Wigner solid or Anderson solid -- 2D electrons in strong disorder

TL;DR

This paper critically examines recent experimental claims of a Wigner solid in disordered 2D electron systems, arguing that the observed phase is better described as an Anderson solid characterized by impurity-induced localization rather than a crystal formed by electron interactions.

Contribution

The paper provides a theoretical reinterpretation of experimental data, proposing that the low-density phase is an Anderson solid rather than a Wigner crystal, emphasizing the role of disorder-induced localization.

Findings

The observed phase is amorphous and localized by impurities.

The phase is connected to the infinite disorder Anderson fixed point.

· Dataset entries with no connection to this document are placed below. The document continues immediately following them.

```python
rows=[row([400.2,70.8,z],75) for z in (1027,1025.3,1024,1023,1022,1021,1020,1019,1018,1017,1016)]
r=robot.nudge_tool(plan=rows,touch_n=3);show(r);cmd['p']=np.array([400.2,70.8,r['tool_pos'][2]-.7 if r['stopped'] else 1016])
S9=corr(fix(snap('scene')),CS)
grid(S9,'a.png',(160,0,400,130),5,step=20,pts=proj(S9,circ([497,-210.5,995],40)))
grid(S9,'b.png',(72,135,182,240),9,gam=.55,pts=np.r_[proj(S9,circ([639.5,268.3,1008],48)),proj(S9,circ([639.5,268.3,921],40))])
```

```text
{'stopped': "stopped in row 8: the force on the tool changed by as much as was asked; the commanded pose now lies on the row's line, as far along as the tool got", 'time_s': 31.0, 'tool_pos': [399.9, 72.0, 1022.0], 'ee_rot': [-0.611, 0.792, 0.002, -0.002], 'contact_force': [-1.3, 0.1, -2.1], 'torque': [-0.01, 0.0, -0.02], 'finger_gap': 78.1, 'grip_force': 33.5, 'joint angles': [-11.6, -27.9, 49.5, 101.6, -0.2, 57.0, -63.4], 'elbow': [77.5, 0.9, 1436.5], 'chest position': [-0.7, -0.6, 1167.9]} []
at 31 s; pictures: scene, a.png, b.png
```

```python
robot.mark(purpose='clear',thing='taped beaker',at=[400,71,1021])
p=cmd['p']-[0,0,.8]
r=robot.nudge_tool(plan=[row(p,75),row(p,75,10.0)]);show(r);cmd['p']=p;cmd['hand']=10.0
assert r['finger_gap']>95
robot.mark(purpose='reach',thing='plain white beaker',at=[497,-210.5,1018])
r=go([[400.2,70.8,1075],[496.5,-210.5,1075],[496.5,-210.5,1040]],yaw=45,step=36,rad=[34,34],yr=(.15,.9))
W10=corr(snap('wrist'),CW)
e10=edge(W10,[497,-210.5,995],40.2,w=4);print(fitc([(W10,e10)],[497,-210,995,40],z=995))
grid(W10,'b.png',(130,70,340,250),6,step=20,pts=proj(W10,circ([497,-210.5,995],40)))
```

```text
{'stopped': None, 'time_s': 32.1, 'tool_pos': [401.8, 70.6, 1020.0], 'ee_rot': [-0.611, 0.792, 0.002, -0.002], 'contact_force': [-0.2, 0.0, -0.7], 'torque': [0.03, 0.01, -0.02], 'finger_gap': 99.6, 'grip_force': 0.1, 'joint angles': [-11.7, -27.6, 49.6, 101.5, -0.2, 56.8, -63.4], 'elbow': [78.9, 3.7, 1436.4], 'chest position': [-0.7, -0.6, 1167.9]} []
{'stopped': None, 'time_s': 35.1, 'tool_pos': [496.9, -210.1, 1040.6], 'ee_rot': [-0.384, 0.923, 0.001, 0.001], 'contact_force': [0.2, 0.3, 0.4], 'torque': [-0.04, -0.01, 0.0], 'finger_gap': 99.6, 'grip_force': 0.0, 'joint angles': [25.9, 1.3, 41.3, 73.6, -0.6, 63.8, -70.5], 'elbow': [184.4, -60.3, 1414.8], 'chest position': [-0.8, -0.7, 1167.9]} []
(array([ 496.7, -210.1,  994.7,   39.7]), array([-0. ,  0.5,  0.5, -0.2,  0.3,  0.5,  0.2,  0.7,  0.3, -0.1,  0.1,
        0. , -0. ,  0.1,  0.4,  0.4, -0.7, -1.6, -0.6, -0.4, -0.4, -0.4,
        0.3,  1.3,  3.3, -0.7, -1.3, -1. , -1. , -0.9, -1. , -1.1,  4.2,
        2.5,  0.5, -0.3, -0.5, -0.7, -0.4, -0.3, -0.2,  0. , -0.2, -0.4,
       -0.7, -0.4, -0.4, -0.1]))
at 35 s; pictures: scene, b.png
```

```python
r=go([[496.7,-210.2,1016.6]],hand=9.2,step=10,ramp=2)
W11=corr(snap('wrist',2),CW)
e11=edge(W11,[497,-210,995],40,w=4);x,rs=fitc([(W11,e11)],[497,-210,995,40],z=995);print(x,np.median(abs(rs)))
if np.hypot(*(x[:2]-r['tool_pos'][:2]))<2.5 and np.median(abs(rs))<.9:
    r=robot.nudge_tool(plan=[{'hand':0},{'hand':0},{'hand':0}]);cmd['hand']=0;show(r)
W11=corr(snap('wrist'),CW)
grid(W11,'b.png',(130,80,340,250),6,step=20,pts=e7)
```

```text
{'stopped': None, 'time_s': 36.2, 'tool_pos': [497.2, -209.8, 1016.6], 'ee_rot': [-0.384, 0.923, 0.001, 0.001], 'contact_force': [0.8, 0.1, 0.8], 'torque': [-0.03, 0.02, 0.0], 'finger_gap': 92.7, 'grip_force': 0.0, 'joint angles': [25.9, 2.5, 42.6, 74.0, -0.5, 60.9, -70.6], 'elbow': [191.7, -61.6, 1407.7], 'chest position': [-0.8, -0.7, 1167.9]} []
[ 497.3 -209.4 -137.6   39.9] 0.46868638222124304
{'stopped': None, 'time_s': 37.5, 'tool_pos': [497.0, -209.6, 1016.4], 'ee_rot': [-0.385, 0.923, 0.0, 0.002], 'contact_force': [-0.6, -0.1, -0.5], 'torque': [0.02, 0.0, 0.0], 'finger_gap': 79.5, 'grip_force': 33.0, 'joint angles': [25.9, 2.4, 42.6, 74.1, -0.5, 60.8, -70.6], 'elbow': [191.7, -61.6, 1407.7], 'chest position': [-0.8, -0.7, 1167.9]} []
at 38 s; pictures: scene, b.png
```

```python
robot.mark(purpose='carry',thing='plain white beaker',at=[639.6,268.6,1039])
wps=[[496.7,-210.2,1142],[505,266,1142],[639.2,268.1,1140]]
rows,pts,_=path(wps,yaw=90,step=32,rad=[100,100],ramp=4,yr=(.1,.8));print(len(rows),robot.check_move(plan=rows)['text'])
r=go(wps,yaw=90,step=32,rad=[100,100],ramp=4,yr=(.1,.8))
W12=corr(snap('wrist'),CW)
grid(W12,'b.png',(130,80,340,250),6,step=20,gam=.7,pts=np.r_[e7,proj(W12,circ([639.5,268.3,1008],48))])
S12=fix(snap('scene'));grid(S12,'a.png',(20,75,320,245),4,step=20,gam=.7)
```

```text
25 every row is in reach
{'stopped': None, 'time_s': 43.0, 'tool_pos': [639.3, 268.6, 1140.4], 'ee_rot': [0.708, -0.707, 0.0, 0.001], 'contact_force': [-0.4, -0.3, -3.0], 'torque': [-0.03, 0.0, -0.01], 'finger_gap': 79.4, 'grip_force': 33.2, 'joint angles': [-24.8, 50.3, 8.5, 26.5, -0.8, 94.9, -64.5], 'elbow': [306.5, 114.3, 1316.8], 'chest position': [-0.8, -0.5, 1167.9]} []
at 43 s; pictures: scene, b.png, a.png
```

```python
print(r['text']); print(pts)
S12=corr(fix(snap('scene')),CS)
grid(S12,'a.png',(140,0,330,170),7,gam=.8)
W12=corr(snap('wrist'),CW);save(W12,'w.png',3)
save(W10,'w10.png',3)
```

It is distinct from the interaction-driven Wigner crystal.

Abstract

Critically analyzing recent STM and transport experiments [Z. Ge, et al, arXiv:2510.12009] on 2D electron systems in the presence of random quenched impurities, we argue that the resulting low-density putative "solid" phase reported experimentally is better described as an Anderson solid with the carriers randomly spatially localized by impurities than as a Wigner solid where the carriers form a crystal due to an interaction-induced spontaneous breaking of the translational symmetry. In strongly disordered systems, the resulting solid is amorphous, which is adiabatically connected to the infinite disorder Anderson fixed point rather than the zero disorder Wigner crystal fixed point.